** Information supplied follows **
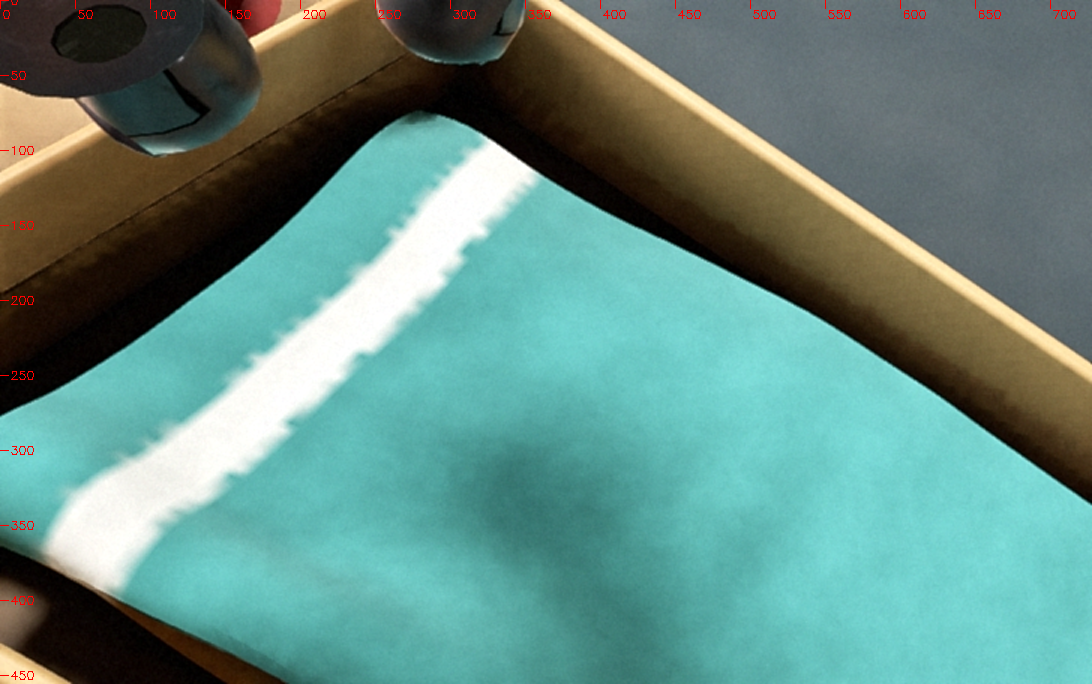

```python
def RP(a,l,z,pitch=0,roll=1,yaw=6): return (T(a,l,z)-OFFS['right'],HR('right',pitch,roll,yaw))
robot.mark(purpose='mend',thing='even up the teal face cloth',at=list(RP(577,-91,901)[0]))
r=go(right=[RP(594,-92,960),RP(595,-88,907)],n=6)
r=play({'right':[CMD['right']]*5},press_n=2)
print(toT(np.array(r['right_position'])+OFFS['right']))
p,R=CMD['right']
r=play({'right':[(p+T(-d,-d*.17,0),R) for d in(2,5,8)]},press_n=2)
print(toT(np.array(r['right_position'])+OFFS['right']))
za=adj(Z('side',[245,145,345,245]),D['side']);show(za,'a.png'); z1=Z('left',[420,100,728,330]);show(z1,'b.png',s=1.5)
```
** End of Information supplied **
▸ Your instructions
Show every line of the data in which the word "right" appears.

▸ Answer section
def RP(a,l,z,pitch=0,roll=1,yaw=6): return (T(a,l,z)-OFFS['right'],HR('right',pitch,roll,yaw))
r=go(right=[RP(594,-92,960),RP(595,-88,907)],n=6)
r=play({'right':[CMD['right']]*5},press_n=2)
print(toT(np.array(r['right_position'])+OFFS['right']))
p,R=CMD['right']
r=play({'right':[(p+T(-d,-d*.17,0),R) for d in(2,5,8)]},press_n=2)
print(toT(np.array(r['right_position'])+OFFS['right']))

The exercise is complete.